New man, metrosexual, new lad? I modelli maschili stanno cambiando e in un certo senso si stanno ‘femminilizzando’. E anche i disturbi del comportamento alimentare – fino a pochi anni fa appannaggio quasi esclusivo delle donne – si stanno gradualmente allontanando dall’essere un disturbo di genere e sempre più spesso si configurano come un problema di identità. In questo caso maschile.
Fino a circa 20 anni fa il rapporto tra l’incidenza dei disturbi alimentari negli uomini e nelle donne era pari a 1 a10, 1 a 15. Gli ultimi dati suggeriscono che questo rapporto sia arrivato almeno ad 1 a 4. Nel caso del disturbo alimentare più recente, e cioè l’abbuffata compulsiva, la distanza si accorcia e il rapporto maschi/ femmine diventa 3 a 4. È difficile non correlare questo fenomeno al fatto che le preoccupazioni per il corpo, per la forma fisica e per l’apparenza in genere, fino al secolo scorso prerogativa quasi esclusivamente femminile, abbiano cominciato a riguardare adesso sempre più anche i ragazzi. Anche l’abitudine a seguire diete e far uso di bevande e cibi light costituisce un fenomeno non più esclusivamente femminile.
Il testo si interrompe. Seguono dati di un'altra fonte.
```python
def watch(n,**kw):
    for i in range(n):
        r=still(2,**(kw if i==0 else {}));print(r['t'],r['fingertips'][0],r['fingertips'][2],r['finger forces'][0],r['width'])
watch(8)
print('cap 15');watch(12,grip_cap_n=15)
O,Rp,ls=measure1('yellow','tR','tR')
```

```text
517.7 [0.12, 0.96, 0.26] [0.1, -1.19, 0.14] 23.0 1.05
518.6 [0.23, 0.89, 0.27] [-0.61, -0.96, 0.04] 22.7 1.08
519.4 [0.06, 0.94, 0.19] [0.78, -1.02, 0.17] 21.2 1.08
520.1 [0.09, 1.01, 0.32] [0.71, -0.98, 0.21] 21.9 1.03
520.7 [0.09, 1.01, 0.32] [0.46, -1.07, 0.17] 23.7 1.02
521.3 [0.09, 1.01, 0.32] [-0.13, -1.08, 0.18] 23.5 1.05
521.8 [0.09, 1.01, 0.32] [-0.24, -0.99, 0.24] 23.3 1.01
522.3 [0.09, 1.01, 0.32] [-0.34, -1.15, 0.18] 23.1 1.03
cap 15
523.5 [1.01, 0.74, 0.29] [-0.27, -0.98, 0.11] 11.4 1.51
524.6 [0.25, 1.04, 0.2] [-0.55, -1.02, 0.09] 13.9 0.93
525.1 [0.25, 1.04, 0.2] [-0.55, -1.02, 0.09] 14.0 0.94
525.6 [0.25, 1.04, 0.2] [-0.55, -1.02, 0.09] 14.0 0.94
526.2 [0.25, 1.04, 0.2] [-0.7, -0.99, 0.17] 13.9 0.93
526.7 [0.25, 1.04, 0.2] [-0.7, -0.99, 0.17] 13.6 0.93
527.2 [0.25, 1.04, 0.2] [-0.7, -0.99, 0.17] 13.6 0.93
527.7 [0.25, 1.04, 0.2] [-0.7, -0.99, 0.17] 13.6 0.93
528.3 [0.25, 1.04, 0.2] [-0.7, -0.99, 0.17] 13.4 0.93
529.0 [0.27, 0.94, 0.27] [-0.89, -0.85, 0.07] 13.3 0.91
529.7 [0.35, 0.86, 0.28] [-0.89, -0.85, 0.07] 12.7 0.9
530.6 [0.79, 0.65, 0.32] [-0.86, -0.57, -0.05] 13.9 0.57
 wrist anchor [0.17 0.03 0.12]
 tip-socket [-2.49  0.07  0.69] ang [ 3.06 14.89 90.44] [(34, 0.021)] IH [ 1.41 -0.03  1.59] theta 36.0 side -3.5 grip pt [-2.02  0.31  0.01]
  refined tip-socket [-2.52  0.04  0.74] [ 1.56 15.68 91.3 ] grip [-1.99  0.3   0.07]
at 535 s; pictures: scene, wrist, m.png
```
Dell’argomento si occupa anche un libro uscito recentemente in libreria: “Giganti d’argilla”, di Laura Dalla Ragione e Marta Scoppetta. Le autrici spiegano perché, improvvisamente, gli uomini non sono più immuni da questi disturbi: da quelli “classici”, come anoressia, bulimia e disturbi da abbuffata compulsiva, a quelli “nuovi”, come l’ortoressia e la bigoressia, più specifici del genere maschile e che vedono in una certa cultura del benessere, dello sport e del mondo delle palestre i focolai a cui si ispira l’espressione di forme più moderne di disagio.
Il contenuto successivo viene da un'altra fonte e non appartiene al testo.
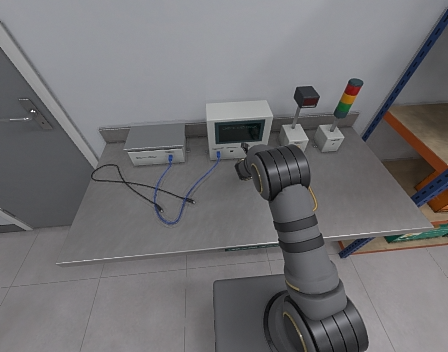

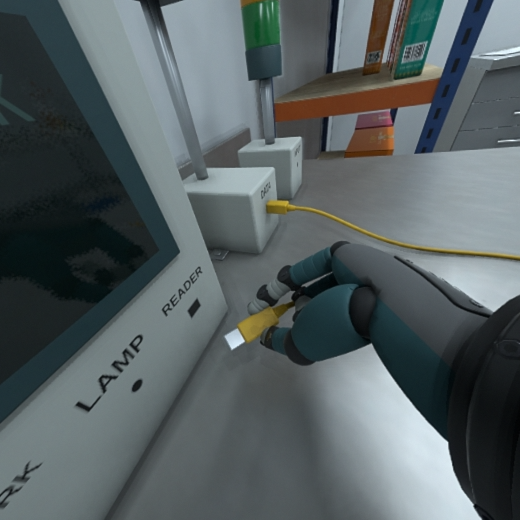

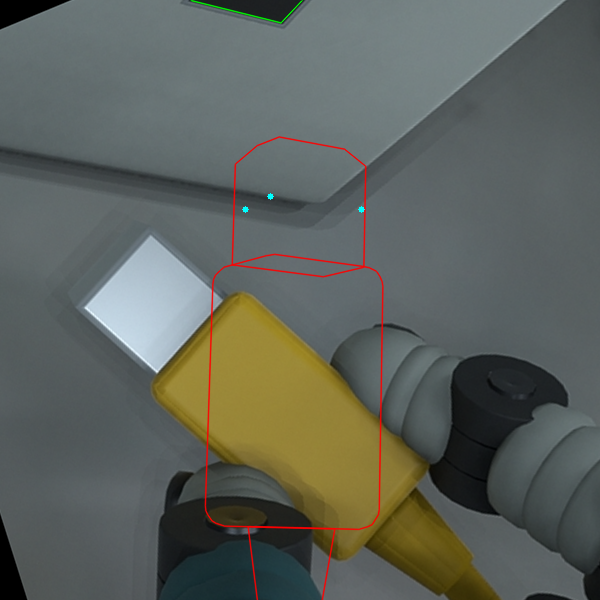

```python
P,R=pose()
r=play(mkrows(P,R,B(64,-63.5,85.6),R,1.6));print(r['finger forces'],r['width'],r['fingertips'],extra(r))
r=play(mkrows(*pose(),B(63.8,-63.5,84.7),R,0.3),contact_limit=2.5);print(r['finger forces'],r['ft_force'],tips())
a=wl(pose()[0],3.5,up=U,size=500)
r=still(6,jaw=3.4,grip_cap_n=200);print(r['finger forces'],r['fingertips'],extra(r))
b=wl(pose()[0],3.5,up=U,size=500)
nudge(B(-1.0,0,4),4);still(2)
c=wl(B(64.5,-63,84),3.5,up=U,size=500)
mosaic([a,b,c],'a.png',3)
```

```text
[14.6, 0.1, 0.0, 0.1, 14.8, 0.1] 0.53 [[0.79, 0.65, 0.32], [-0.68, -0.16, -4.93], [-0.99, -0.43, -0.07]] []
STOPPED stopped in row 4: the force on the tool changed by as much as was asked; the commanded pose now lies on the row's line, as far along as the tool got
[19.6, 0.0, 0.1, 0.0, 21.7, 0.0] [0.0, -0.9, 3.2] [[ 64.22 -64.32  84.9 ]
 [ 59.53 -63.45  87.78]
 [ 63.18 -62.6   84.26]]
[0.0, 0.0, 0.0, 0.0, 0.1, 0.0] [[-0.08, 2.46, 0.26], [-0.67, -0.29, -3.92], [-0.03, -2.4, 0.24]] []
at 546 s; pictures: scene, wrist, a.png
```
Nel testo ci sono le voci, le lettere, le testimonianze dei ragazzi, dei figli, delle loro madri, delle loro mogli, perché la sofferenza di ogni persona si iscrive dentro la sua biografia e in quella della sua famiglia ed è solo lungo un processo di cura che comprenda la conoscenza di Sé e della propria storia che i pazienti possono rinunciare alla loro malattia per trovare un nuovo modo di “abitare” il mondo e il corpo.
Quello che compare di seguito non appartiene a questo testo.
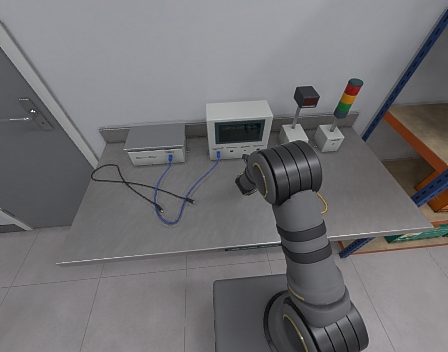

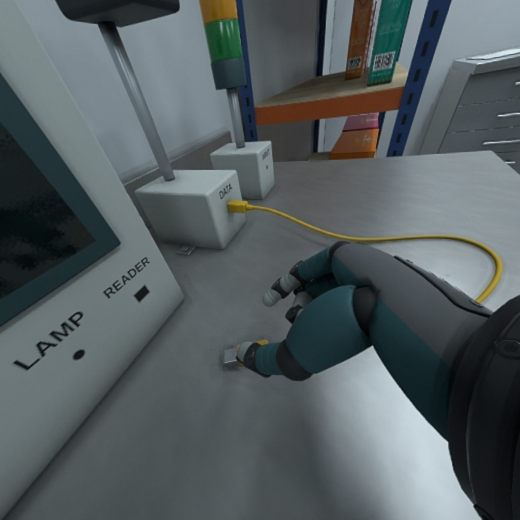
Spiegano Laura Della Ragione, Psichiatra e psicoterapeuta, responsabile del Centro disturbi del comportamento alimentare di Todi, e Marta Scoppetta, psichiatra e ricercatrice del Ministero della Salute: “Uomini fragili e pieni di paure, con il corpo che come nel femminile diventa il teatro di conflitti e rappresentazioni. Corpo manipolato e levigato anche per i maschi, adolescenti ed adulti senza distinzione di età e cultura, che nasconde sempre più spesso il ‘difficile mestiere di essere se stessi’ recuperando un ascendente su se stessi, unica vera garanzia di libertà, per usare le parole del sociologo Alain Ehrenberg. Uomini, ragazzi, bambini alla ricerca di un padre nella post modernità, uomini nuovi, che rifiutano vecchi schemi ma che non sono ancora dotati di un corredo psicologico tale da poterli rendere davvero diversi dai loro padri. Riflettendo su queste nuove patologie ci siamo accorte che si trattava di ricostruire il difficile percorso della strutturazione dell’identità al maschile, per comprendere perché improvvisamente gli uomini non fossero più immuni a certi disturbi ma anzi si ammalassero gravemente, manifestando sintomi spesso difficili da trattare”.
Aggiunge Luisa Stagi, docente di Sociologia e Metodologia e tecniche della ricerca sociale all’Università degli Studi di Genova: “I media giocano un ruolo insostituibile nella rappresentazione dei diversi modelli di maschilità, sia di quelli marginali sia di quelli egemoni. I fenomeni, quasi tutti interni ai media, del new man, del metrosexual e del new lad sono esempi di come i media, sia per il loro ‘svelamento’ del retroscena maschile sia per i loro contenuti e le loro immagini, contribuiscano fattivamente a definire i nuovi modelli di maschilità. La televisione ha poi contribuito a determinare una sorta di ‘confusione’ tra i generi, tra il maschile e il femminile, dando alle donne l’accesso a una serie di informazioni sulla sfera della maschilità che prima erano ad esse (quasi) del tutto negate. A volte, le rappresentazioni mediatiche di maschilità non solo riflettono alcuni cambiamenti nella società, ma tendono anche a legittimarli. La implicita trasmissione di stereotipi di genere si reitera anche attraverso comportamenti collettivi e immagini mediatiche, rischiando a volte di mettere profondamente in crisi i tentativi di mutazione che uomini e donne stanno praticando”.